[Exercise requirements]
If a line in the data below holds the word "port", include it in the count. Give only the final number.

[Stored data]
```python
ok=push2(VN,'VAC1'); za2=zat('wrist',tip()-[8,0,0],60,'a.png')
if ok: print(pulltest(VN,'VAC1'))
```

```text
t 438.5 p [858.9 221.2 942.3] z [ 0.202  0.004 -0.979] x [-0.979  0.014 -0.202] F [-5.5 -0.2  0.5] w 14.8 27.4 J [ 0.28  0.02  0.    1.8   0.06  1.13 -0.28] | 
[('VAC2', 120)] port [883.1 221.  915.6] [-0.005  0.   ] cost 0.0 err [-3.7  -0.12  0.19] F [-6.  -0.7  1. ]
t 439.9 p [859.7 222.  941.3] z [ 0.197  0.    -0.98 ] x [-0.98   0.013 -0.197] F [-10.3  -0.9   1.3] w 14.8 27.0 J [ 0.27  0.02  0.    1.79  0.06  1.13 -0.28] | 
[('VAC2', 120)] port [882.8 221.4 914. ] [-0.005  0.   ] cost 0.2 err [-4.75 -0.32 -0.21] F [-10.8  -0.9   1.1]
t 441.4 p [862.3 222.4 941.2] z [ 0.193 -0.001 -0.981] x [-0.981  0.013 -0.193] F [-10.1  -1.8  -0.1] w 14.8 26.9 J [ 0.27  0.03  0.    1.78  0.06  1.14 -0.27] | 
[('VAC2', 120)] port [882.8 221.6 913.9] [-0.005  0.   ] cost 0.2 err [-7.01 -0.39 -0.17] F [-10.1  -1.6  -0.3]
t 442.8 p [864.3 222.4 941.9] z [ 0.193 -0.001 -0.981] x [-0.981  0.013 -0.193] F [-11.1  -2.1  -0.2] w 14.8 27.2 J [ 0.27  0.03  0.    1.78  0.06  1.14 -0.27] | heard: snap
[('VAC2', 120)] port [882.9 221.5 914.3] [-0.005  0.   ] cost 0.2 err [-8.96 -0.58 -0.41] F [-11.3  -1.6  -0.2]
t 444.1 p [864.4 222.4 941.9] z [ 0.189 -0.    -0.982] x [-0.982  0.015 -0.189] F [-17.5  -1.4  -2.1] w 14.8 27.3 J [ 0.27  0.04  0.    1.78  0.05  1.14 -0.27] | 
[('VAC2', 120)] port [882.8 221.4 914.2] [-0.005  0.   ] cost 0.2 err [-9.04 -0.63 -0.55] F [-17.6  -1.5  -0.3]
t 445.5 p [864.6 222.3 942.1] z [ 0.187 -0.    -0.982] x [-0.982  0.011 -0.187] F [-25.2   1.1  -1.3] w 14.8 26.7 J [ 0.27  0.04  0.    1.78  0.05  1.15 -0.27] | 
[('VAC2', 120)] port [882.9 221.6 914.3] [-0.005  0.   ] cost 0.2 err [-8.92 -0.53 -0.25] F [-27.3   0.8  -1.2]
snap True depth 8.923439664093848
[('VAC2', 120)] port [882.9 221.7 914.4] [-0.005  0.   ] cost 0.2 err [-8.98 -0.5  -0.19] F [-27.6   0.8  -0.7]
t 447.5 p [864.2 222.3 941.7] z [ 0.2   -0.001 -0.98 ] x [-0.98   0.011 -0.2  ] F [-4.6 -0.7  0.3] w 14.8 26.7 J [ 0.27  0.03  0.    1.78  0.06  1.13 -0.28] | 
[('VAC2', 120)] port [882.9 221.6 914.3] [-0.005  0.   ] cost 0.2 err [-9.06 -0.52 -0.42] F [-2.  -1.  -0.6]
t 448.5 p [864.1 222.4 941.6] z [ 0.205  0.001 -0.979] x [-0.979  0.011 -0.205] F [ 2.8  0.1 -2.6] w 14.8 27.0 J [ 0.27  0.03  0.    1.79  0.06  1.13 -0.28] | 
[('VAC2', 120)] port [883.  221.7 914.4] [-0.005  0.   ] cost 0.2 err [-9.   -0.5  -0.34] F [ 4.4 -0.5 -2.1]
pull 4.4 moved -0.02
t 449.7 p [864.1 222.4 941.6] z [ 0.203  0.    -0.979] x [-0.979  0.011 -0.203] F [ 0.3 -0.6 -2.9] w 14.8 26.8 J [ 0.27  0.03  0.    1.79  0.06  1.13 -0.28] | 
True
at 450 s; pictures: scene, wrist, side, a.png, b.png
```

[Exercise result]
9